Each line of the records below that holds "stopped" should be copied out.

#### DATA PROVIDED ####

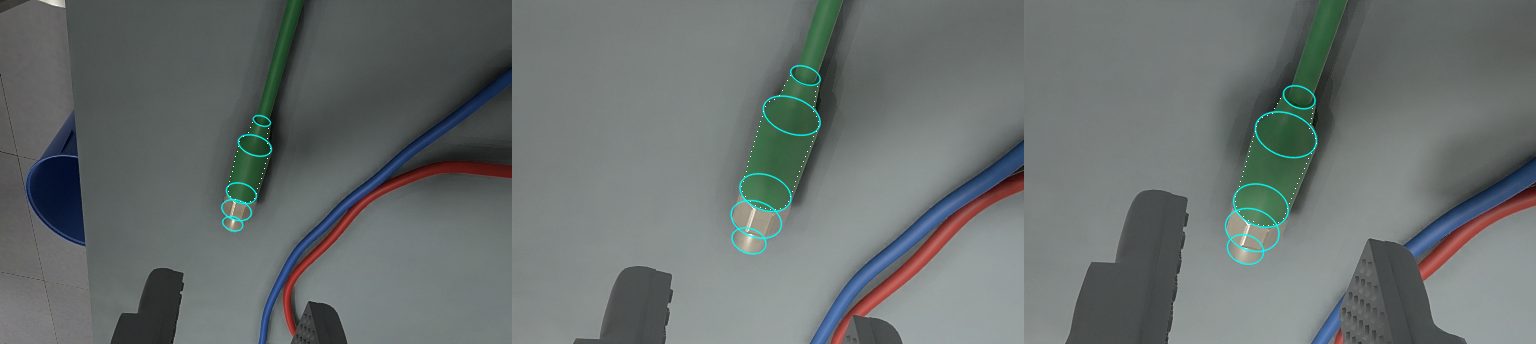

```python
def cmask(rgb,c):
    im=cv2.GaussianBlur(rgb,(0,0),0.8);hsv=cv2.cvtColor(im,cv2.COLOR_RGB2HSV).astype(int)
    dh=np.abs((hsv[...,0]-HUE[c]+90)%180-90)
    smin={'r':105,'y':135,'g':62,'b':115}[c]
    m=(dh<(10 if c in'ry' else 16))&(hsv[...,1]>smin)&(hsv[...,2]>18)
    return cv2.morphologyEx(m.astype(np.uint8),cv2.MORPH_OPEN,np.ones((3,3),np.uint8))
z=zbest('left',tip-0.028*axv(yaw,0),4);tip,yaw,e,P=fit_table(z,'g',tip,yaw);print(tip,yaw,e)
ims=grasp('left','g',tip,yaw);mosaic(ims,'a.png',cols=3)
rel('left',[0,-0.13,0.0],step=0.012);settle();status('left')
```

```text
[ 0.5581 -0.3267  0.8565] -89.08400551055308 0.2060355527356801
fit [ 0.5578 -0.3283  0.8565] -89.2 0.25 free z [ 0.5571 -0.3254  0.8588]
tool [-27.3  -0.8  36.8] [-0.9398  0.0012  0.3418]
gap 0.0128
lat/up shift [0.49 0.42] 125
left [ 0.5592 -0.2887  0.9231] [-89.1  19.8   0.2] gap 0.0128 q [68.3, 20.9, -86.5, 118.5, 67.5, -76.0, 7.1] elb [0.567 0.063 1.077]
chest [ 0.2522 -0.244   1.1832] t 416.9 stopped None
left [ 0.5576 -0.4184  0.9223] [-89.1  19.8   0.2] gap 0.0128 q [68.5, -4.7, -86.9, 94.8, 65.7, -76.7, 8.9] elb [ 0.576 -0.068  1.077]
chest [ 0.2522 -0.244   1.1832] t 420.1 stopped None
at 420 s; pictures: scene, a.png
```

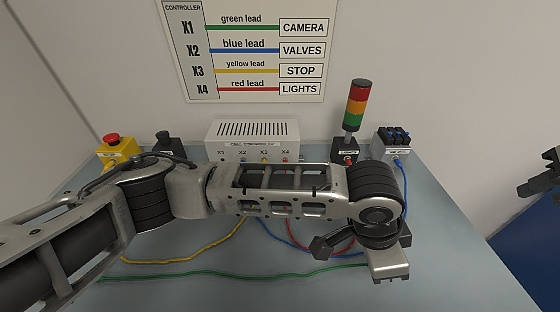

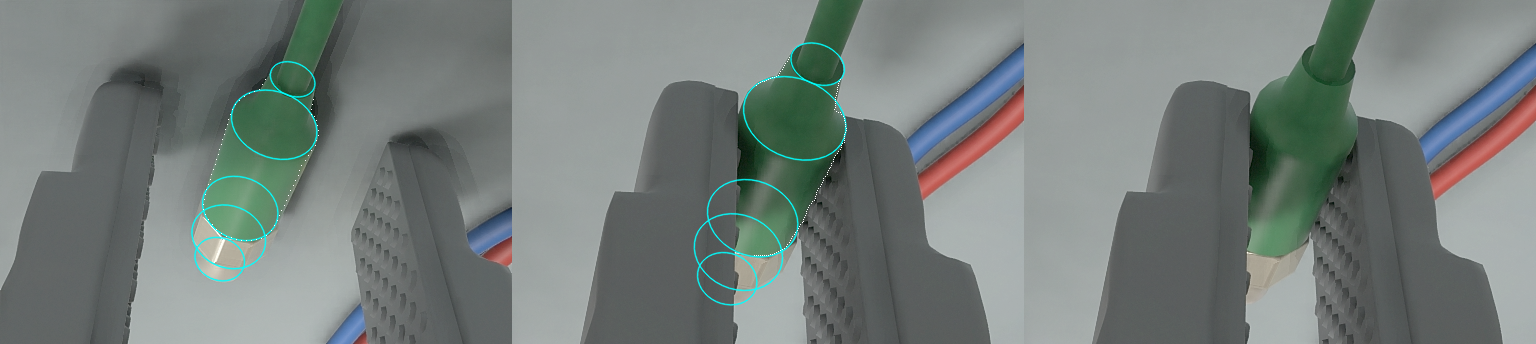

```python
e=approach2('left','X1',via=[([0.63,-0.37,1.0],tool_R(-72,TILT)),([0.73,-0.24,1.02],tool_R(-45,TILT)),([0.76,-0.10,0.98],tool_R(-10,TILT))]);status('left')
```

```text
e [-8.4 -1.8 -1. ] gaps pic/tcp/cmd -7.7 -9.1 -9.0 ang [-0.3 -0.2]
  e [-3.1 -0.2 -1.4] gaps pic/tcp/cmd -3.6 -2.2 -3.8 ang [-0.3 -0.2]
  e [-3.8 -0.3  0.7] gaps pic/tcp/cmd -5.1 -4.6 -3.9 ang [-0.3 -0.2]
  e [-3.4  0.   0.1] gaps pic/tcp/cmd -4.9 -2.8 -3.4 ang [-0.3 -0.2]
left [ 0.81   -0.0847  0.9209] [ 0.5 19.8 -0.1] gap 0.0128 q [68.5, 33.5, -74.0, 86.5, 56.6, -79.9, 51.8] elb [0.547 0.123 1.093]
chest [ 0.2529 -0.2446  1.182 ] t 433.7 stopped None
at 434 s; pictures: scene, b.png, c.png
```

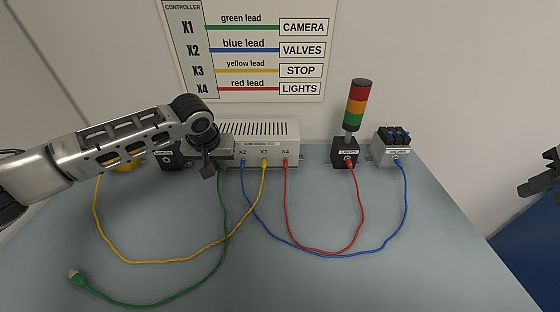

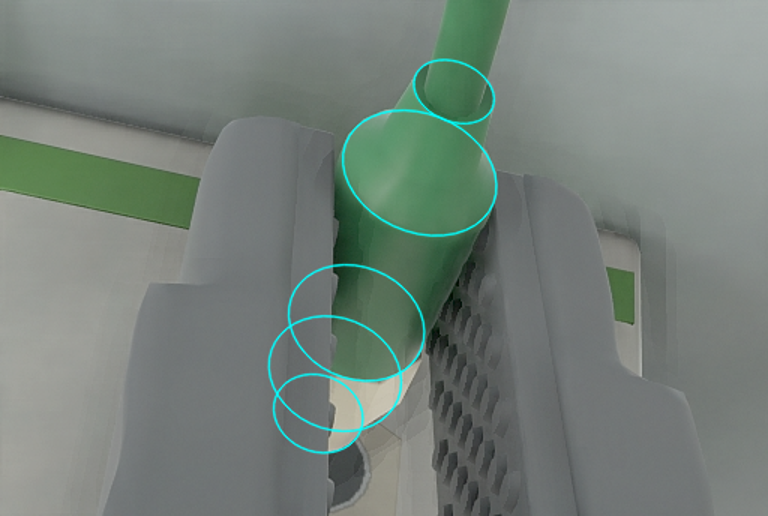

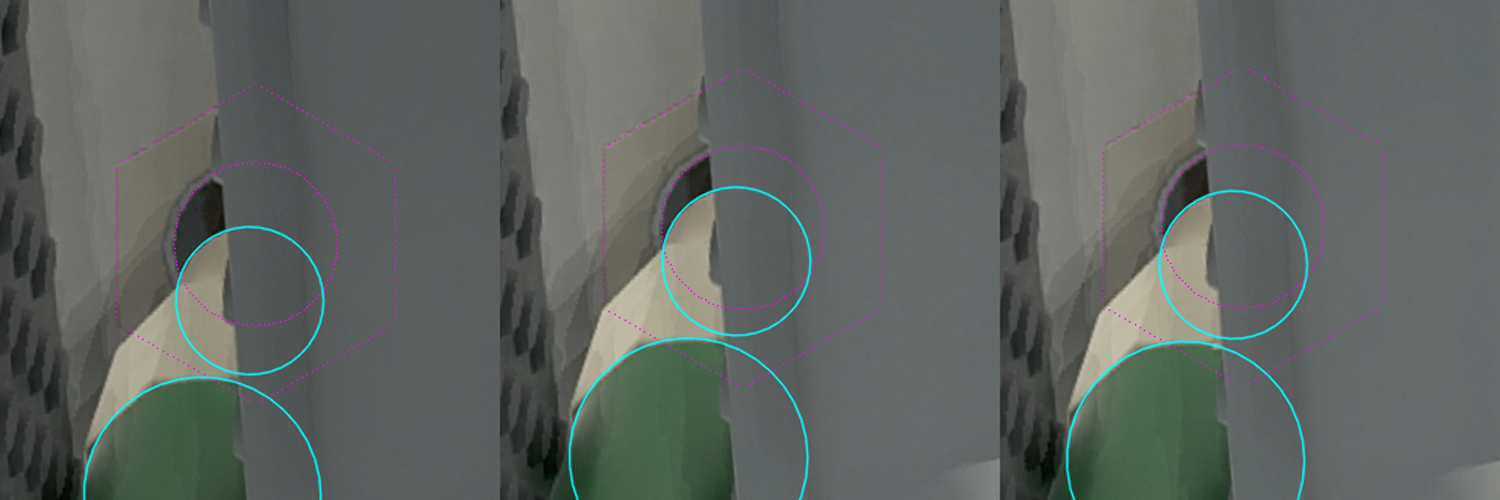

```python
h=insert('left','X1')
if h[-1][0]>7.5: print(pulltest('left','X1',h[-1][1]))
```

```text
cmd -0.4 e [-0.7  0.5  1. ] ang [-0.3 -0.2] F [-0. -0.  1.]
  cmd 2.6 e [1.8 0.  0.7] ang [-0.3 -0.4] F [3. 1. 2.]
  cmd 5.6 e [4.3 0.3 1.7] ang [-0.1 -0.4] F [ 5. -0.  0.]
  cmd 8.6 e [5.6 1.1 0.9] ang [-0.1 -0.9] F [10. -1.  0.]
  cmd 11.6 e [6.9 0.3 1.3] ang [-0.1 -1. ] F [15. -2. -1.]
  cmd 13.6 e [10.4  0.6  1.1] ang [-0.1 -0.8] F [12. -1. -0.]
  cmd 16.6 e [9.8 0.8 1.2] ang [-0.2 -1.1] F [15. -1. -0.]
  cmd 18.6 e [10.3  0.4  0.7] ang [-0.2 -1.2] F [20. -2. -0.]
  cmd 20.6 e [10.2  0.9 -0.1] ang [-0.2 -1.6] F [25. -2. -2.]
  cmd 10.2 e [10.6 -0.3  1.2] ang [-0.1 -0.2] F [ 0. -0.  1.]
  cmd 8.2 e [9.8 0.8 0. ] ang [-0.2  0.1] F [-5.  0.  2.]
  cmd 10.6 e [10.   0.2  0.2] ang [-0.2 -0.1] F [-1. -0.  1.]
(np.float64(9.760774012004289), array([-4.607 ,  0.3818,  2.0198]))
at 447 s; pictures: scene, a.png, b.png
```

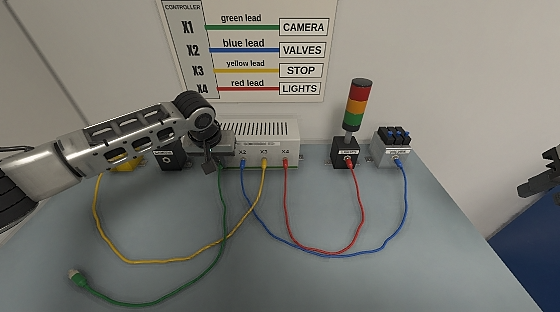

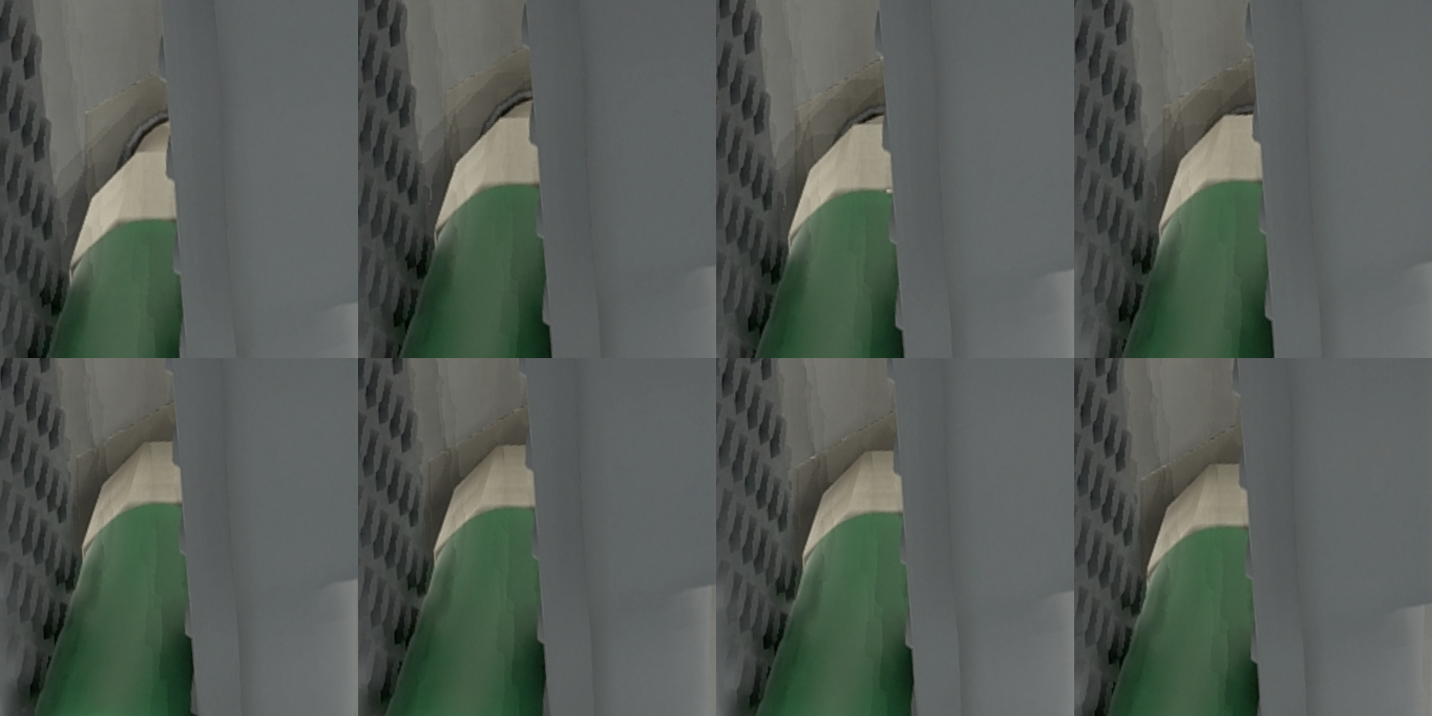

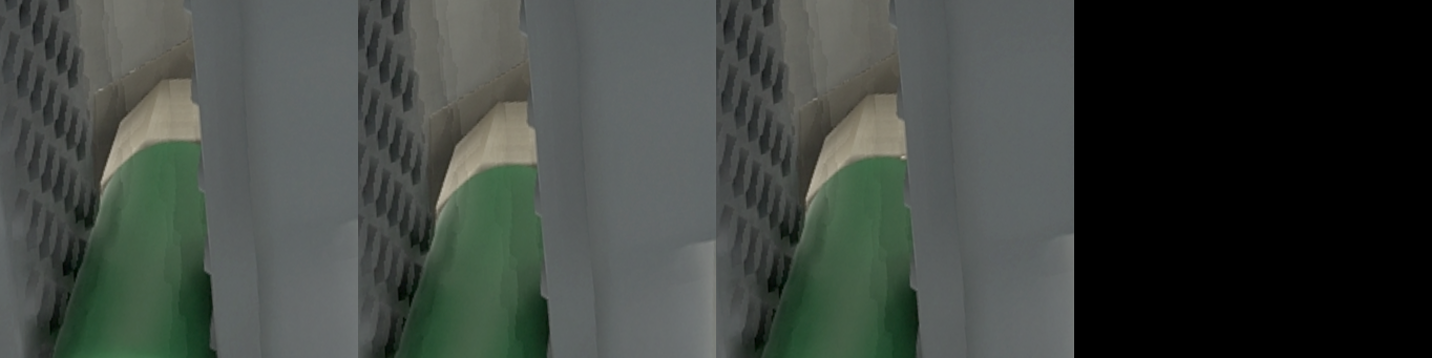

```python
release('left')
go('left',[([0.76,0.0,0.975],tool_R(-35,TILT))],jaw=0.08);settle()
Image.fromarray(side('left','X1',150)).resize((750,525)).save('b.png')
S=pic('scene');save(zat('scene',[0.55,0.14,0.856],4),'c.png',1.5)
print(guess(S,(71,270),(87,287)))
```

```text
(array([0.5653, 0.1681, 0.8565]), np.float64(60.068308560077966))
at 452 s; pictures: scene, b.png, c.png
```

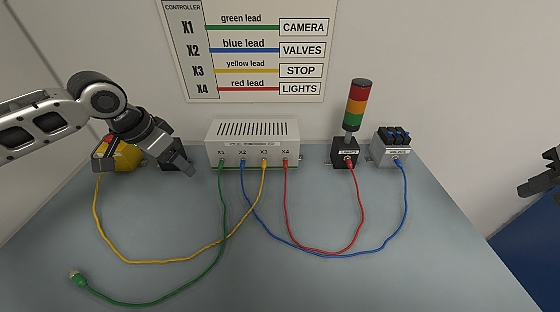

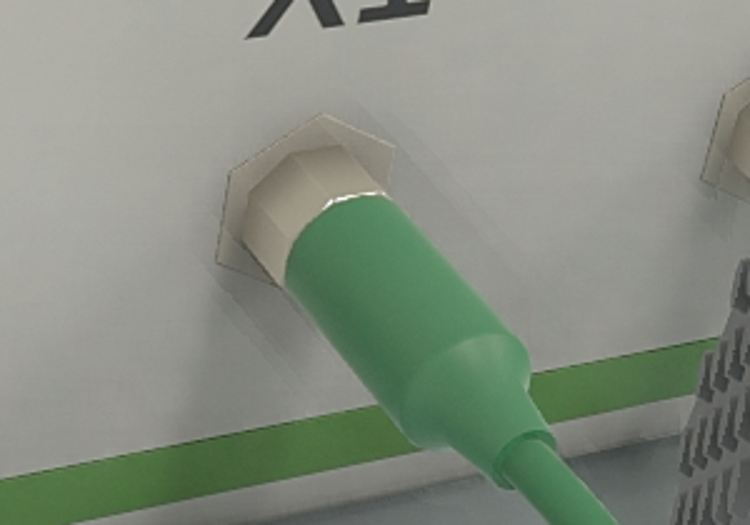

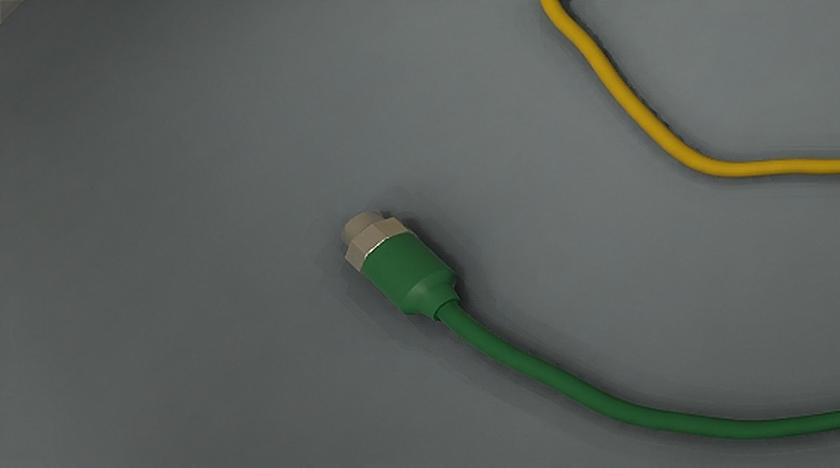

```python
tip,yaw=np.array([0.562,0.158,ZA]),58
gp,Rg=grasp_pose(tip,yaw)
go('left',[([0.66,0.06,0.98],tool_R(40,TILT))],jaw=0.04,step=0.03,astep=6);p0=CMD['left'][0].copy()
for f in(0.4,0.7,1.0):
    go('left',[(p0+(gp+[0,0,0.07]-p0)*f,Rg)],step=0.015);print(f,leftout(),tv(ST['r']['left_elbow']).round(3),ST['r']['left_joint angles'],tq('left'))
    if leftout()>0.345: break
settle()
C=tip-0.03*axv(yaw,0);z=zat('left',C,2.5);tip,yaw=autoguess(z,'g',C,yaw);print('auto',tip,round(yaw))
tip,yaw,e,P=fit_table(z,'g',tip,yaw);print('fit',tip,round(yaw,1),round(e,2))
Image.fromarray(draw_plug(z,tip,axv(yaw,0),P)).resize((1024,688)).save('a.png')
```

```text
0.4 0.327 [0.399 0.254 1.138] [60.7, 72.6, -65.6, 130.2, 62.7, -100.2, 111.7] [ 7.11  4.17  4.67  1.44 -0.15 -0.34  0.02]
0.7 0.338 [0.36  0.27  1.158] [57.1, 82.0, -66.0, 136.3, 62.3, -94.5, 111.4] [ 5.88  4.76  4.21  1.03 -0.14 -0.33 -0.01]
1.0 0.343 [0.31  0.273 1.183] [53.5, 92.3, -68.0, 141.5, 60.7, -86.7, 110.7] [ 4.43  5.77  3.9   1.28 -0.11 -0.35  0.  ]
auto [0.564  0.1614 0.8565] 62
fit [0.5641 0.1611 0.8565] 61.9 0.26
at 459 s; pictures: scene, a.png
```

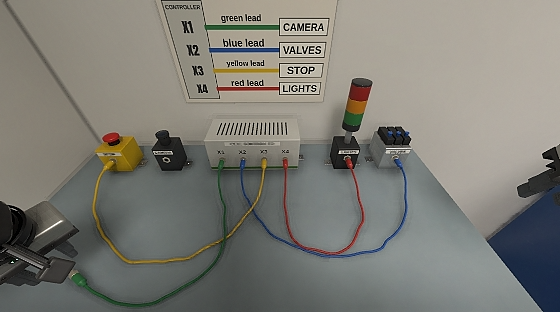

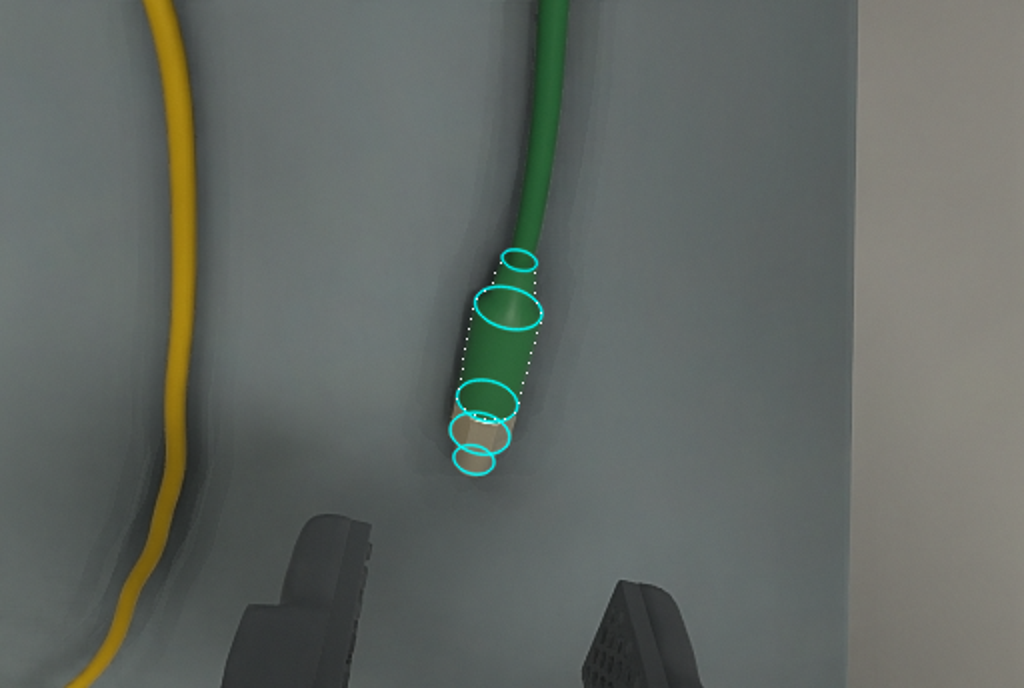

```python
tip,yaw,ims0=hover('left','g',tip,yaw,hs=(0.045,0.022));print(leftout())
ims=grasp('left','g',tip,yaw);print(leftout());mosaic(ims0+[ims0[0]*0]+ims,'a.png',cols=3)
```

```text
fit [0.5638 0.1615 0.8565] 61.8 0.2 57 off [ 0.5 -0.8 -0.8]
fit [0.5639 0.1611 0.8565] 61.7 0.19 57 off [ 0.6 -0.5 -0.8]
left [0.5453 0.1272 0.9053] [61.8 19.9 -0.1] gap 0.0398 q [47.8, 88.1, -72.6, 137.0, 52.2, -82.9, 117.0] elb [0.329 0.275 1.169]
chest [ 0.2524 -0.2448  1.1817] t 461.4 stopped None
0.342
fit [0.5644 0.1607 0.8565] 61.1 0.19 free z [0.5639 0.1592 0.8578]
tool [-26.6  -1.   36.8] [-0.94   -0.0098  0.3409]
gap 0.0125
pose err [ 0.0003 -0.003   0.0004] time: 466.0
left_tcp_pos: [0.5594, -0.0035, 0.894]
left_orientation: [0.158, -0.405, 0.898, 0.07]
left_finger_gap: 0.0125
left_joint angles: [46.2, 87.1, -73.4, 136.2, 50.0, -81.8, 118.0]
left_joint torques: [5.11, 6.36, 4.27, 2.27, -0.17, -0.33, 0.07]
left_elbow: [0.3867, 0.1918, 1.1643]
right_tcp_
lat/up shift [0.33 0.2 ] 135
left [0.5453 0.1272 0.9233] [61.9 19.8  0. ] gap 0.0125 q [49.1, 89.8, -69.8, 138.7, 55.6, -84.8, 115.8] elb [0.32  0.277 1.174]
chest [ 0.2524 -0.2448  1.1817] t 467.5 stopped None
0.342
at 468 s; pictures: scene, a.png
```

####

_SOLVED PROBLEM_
chest [ 0.2522 -0.244   1.1832] t 416.9 stopped None
chest [ 0.2522 -0.244   1.1832] t 420.1 stopped None
chest [ 0.2529 -0.2446  1.182 ] t 433.7 stopped None
chest [ 0.2524 -0.2448  1.1817] t 461.4 stopped None
chest [ 0.2524 -0.2448  1.1817] t 467.5 stopped None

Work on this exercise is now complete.